Hydrogen peroxide as a tool for studying oxidative stress in the heart

RESUMO

Hydrogen peroxide (H2O2) was observed to depolarize the frog sartorius muscle and promote rhythmic contraction of frog cardiac ventricular rings or their contracture. This last effect was sodium-dependent. H2O2 perfused or injected into the aorta of the isolated rat heart induces a positive inotropic effect (with cardiac arrhythmias such as extrasystolic potentiations) followed by deoression of contractility or cardiac contractures, according to the dose employed. The last effects is similar to the "stone heart"observed in the reperfusion injury and may be ascribed to lipoperoxidation (LPO) of the membrane lipids, to protein damage, to reduction in the ATP level and/or to cardioactive compounds liberated by LPO. Besides its direct effect on the ATP level, H2O2 would react with iron ions to produce hydroxyl radicals that attack the cellular membranes. Deferoxamine, an iron chelator and scavenger of hydroxyl radicals, reduced the contractures induced by H2O2. Perfusion with H2O2 increased the LPO of cardiac homogenates measured by chemiluminescence, oxygen uptake and malonaldehyde formation. The fall in ATP levels and the LPO would result in calcium overload of the cardiac fibers and contracture ("stone heart"). The 45Ca uptake was increased by incubation of cardiac strips with H2O2. Previous perfusion of the isolated rat heart with nifedipine or indomethacin reduced the H2O2 cardiac contracture.

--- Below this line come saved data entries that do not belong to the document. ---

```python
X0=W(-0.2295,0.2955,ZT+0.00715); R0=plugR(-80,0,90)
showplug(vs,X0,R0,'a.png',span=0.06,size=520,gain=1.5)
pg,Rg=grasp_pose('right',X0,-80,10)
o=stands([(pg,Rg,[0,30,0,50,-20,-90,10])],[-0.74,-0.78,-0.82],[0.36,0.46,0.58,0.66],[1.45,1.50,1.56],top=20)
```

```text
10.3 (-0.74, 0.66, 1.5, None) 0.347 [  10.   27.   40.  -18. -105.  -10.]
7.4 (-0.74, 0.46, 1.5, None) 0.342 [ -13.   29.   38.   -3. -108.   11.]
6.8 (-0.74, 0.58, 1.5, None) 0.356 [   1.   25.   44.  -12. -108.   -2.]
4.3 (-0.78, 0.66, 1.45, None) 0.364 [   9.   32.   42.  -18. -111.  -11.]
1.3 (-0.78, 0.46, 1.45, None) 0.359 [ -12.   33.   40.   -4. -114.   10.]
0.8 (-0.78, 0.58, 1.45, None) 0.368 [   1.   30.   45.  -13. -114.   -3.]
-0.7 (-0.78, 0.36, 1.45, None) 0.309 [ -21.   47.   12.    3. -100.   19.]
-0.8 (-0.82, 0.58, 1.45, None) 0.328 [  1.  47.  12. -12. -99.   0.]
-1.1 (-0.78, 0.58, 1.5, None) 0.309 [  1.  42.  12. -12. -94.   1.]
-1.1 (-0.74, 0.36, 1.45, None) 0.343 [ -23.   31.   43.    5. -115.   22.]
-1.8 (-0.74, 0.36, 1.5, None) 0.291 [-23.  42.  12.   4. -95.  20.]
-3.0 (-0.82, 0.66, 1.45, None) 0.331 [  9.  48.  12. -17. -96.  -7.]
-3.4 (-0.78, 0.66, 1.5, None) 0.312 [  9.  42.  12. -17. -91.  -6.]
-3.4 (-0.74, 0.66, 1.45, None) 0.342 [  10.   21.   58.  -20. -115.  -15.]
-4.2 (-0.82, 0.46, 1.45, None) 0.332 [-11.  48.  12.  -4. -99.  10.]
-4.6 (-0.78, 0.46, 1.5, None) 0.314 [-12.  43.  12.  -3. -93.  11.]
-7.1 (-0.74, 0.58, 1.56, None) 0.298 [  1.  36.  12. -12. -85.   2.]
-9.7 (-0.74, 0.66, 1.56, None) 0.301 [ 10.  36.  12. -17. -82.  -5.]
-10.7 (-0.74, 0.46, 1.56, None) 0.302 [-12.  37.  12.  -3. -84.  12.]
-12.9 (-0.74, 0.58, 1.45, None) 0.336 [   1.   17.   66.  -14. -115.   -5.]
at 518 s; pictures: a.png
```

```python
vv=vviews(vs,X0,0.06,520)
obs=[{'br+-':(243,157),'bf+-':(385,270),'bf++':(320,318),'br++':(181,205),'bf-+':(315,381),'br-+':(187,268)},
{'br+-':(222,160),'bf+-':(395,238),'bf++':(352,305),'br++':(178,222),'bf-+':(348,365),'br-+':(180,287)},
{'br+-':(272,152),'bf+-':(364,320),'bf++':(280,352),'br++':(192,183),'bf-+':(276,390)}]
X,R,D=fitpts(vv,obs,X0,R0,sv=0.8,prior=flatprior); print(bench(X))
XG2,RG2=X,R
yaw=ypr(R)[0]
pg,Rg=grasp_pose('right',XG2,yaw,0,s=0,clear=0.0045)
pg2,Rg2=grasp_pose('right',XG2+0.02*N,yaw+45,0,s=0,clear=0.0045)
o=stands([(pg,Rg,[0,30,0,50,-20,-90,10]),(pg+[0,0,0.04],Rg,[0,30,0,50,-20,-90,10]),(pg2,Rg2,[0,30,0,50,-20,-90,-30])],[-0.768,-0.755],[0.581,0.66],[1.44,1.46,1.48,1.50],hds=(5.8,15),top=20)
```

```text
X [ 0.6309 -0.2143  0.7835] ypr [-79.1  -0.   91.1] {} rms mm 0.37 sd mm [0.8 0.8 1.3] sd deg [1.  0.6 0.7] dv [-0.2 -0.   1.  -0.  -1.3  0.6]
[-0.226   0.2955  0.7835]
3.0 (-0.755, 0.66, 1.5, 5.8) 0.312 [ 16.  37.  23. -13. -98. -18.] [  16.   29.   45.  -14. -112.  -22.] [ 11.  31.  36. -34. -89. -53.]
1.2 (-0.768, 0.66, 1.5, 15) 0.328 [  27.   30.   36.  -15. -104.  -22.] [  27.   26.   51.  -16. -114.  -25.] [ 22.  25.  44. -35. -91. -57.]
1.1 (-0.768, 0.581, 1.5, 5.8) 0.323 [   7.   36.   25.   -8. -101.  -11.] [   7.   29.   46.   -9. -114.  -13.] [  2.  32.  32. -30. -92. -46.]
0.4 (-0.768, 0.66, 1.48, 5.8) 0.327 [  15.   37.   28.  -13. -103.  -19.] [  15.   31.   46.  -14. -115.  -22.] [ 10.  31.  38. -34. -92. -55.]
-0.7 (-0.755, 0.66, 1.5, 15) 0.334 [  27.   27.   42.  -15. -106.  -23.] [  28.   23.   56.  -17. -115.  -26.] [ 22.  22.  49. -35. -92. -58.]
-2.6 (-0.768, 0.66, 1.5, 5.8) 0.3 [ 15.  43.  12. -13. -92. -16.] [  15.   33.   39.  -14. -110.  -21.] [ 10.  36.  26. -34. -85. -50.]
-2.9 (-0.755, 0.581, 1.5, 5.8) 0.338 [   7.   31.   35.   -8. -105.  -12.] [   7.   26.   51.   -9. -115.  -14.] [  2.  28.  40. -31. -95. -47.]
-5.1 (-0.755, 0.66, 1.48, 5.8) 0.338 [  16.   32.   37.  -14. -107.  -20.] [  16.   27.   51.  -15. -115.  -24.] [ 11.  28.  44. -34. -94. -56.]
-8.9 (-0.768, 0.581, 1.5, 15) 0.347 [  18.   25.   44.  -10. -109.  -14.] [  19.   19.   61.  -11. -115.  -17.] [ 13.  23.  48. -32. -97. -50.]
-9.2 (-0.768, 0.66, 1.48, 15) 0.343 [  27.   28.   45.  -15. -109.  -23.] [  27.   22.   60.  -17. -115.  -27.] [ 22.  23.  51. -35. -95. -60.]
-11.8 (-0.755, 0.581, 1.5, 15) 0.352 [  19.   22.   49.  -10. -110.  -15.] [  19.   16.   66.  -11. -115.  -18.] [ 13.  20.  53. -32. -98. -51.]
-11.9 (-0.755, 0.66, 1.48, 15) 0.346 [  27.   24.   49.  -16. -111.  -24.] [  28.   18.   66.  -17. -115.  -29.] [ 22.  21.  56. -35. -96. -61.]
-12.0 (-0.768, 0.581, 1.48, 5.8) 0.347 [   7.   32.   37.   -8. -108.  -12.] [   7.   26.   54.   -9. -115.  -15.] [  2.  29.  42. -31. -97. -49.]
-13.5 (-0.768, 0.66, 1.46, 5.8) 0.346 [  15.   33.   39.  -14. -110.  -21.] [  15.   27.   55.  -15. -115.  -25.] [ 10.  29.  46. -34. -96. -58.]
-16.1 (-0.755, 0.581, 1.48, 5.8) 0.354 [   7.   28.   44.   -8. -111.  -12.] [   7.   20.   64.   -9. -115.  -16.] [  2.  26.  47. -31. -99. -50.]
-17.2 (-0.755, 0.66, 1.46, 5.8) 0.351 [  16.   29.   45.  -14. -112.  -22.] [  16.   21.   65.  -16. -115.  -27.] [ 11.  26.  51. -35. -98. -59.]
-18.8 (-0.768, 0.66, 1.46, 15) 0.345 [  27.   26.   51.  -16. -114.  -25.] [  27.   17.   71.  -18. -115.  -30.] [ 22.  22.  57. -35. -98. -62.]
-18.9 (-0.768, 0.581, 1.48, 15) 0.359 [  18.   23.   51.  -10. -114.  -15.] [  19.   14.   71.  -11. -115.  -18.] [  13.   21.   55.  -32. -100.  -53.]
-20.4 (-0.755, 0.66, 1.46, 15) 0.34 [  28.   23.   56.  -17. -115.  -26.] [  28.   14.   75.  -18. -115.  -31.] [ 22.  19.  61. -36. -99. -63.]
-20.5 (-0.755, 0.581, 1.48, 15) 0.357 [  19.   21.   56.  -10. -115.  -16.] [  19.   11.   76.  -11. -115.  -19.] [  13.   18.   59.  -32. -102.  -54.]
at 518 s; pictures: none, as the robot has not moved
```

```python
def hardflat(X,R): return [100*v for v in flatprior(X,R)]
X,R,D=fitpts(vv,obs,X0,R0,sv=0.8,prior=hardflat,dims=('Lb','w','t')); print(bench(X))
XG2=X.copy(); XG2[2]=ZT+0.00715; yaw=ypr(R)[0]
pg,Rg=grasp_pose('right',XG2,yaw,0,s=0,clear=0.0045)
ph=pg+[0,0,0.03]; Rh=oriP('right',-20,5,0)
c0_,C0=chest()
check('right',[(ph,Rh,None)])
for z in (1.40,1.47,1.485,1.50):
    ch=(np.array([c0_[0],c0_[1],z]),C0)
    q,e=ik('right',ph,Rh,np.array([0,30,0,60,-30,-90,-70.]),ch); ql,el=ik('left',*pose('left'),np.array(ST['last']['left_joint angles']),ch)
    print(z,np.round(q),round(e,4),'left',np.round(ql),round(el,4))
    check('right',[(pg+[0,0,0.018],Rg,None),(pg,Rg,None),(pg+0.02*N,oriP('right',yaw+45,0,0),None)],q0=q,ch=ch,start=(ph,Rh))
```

Vitamin A, a quencher of singlet oxygen liberated during LPO, reduces the H2O2 cardiac contractures and also LPO. Gradual physical exercises, besides increasing the oxygen consumption, protected the heart from oxidative stress. The experimental production of hypothyroidism protected the heart against the H2O2 oxidative stress. The hearts of rats submitted to hypertension with high renin levels showed increased LPO, measured by chemiluminescence and oxygen uptake, indicating that this condition may be produced by oxygen species or causes their production. All these findings give support to the idea that the ischemia-reperfusion injury is an active oxygen species associated disorder that induces cardiac stiffness or contractures that would be produced by calcium overload. Thus, H2O2 may be useful for inducing experimental oxidative stress in the heart and for studying its oxidative status in physiological and pathological situations.